If you're interested in learning more about the structure of Shakespeare's language, by all means do it. Otherwise, take that time and focus on character development instead.
Check out these Shakespeare language resources:
It's easy to ignore character development in a Shakespeare monologue. There's so many other things to think about! But it's doubly important to pay attention to your character – the character is what makes your monologue come to life. A flesh and blood character transcends the most difficult to understand language. Shakespeare's characters have the same qualities that you have; they have the same emotional reactions as you have. The foundation of Shakespeare is the characters and the conflict they face. That's why Shakespeare remains relevant.
As you prepare, think of your character as no different than a modern character. Use modern exercises to help you create the character.
This short monologue is spoken by Demetrius in Act II scene I of A Midsummer Night's Dream. Demetrius is speaking to Helena, who has followed him into the woods. Helena loves Demetrius, but Demetrius loves Hermia. Demetrius wants to stop Hermia from running of with her boyfriend Lysander. As you read along, speak the following out loud:
DEMETRIUS: I love thee not, therefore pursue me not.
Where is Lysander and fair Hermia?
The one I'll slay, the other slayeth me.
Thou told'st me they were stolen unto this wood;
And here am I, and wode within this wood,
Because I cannot meet my Hermia.
Hence, get thee gone, and follow me no more.
First, translate the speech into modern English. Click here to see the answer.
To treat Demetrius as if he is a modern character in a play we're going to look at the following elements:
First, go through the play and highlight the information given about your character in the text. Write it down in a point form list so you can clearly see what you know about your character.
What information do we know about Demetrius? In the speech itself we know that he loves Hermia, hates Lysander and doesn't love Helena. But that's not the only source of information. This is why it's so important to read the whole play. You never know how a detail from earlier in the play can inform the monologue, or add an additional layer to the performance.

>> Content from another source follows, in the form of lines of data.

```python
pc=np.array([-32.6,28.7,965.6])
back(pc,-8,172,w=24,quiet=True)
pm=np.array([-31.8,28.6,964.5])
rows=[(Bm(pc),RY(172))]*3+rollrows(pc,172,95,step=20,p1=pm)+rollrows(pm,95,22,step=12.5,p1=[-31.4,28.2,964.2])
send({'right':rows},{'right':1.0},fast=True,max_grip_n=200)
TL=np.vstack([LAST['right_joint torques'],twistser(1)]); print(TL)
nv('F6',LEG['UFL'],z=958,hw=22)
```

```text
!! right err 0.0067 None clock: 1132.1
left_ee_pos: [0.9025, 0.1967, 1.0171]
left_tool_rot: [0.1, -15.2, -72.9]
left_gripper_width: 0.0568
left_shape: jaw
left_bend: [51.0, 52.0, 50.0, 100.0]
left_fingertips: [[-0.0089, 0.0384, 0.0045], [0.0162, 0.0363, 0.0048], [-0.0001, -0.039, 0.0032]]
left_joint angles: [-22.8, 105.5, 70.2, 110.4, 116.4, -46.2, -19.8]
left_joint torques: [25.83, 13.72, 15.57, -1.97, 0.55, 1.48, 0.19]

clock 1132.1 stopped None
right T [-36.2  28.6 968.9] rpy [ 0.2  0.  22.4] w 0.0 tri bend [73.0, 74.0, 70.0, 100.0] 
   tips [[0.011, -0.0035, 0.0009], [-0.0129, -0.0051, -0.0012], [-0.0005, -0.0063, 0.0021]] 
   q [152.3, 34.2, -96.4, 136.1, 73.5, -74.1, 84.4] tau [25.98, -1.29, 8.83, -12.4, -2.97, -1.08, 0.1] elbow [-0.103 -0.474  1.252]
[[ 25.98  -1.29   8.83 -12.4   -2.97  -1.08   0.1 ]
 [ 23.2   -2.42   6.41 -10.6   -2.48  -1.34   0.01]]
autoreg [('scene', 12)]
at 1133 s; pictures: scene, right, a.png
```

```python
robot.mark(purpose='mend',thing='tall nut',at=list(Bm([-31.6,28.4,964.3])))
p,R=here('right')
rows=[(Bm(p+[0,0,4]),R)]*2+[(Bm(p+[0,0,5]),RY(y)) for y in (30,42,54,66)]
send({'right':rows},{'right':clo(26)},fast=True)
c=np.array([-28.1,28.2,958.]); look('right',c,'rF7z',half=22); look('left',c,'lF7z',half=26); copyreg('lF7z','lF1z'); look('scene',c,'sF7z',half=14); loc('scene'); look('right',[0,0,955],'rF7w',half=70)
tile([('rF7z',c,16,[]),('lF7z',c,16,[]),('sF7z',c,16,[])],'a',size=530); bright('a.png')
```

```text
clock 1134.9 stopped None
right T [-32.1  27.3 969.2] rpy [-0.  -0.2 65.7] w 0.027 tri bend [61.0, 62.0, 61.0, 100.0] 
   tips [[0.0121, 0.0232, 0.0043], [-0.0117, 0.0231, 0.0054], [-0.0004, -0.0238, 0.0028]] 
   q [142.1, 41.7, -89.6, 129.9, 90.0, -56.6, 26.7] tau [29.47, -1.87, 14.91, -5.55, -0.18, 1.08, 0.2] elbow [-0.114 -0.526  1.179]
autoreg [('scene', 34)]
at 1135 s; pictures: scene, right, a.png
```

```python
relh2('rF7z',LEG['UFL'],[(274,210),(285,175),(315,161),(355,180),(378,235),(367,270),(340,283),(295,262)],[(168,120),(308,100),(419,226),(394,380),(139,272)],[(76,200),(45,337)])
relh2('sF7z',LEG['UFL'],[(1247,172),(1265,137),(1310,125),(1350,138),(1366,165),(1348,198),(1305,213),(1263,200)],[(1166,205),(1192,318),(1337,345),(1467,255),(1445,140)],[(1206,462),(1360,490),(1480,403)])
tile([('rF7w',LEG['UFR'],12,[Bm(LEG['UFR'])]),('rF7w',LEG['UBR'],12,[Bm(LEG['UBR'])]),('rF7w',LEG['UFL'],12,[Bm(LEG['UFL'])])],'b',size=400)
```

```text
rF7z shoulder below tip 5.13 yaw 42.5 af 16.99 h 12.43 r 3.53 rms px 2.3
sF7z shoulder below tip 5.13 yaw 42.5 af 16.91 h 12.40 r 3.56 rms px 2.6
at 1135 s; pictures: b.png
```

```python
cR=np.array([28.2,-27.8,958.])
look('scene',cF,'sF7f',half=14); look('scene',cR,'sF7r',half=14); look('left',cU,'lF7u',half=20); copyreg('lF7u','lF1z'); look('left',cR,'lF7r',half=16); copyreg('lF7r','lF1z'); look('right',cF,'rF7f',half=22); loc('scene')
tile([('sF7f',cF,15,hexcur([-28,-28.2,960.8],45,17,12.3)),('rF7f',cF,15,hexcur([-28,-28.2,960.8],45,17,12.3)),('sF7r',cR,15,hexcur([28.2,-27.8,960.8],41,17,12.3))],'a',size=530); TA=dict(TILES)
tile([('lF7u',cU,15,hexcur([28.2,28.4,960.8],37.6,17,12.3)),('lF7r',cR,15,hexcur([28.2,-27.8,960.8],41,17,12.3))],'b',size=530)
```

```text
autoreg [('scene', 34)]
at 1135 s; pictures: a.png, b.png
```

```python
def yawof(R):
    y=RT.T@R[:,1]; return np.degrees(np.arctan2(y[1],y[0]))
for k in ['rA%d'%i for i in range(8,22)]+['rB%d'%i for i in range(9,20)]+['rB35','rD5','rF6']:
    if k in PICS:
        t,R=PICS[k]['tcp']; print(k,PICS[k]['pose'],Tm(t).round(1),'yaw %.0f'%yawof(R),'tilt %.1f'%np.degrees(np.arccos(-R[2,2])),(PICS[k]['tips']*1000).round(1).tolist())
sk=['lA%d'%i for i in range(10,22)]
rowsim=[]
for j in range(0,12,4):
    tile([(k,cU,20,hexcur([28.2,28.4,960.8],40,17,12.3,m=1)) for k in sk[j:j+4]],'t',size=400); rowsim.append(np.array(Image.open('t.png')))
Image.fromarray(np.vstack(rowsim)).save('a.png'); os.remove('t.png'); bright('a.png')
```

The most important piece of past information for Demetrius is that he and Helena used to date. Helena says the following speech in Act I scene I:
For, ere Demetrius looked on Hermia's eyne,
He hailed down oaths that he was only mine,
And when this hail some heat from Hermia felt,
So he dissolved, and showers of oaths did melt.
Before Demetrius fell for Hermia, he told Helena he was only in love with her. That is a highly important clue to Demetrius' character. Think about the moment in modern terms. Demetrius tells Helena he loves her and now he's telling her to get out of his sight. This is not an archaic emotional response!
As you're reading along, speak Demetrius' speech aloud three times, with three different subtexts:
This leads nicely into Character Background: we've already established how important past moments can be to a present moment. Next you want to fill in the blanks for your character. Yes you should do this, even if you're only performing a monologue! The more you know about the character the more three-dimensional you can make them in the moment.
Don't get caught up in the "Shakespeare," the Elizabethian period details... that's not the point of the exercise. You're working toward making the character human, you're trying not to think of the character as archaic. Create modern details. For example, I would suggest that Demetrius was a spoiled brat as a child, and a bully while in school. That type of detail works for any character, whatever period.
Create a character profile for Demetrius with the following details:
There are always going to be questions that you can ask and answer about your character. Particularly with Shakespeare where there can be a lot of gaps! You should be able to come up with at least 10 questions about your character based on the story. Answer them in what ever manner works for you – improv, writing, interview, etc. Again, don't get caught up with the period.
Some sample questions for Demetrius are:
And don't forget the basics:
A big part of character development is physicalization. This is something that gets ignored time and time again in Shakespeare monologues. How does your character stand? How do they walk? How do they exit and enter a room?
Physicalization must be a part of your character development. Here is an exercise series to get you thinking about your character's physicality.
The last piece in the puzzle is the emotional journey of the monologue. It's essential to build an emotional action into Shakespeare. This is what an audience, a judge, a director will connect to. Even if someone watching you doesn't quite understand what you're saying, it's hard to misinterpret emotion.
Actors often feel that because a monologue is so short, that there's only time to hit one emotion and hit it hard. This is not the case at all. Human beings never experience one emotion at a time. We are happy/sad. We are angry/embarrassed/nervous. Emotional variety is key.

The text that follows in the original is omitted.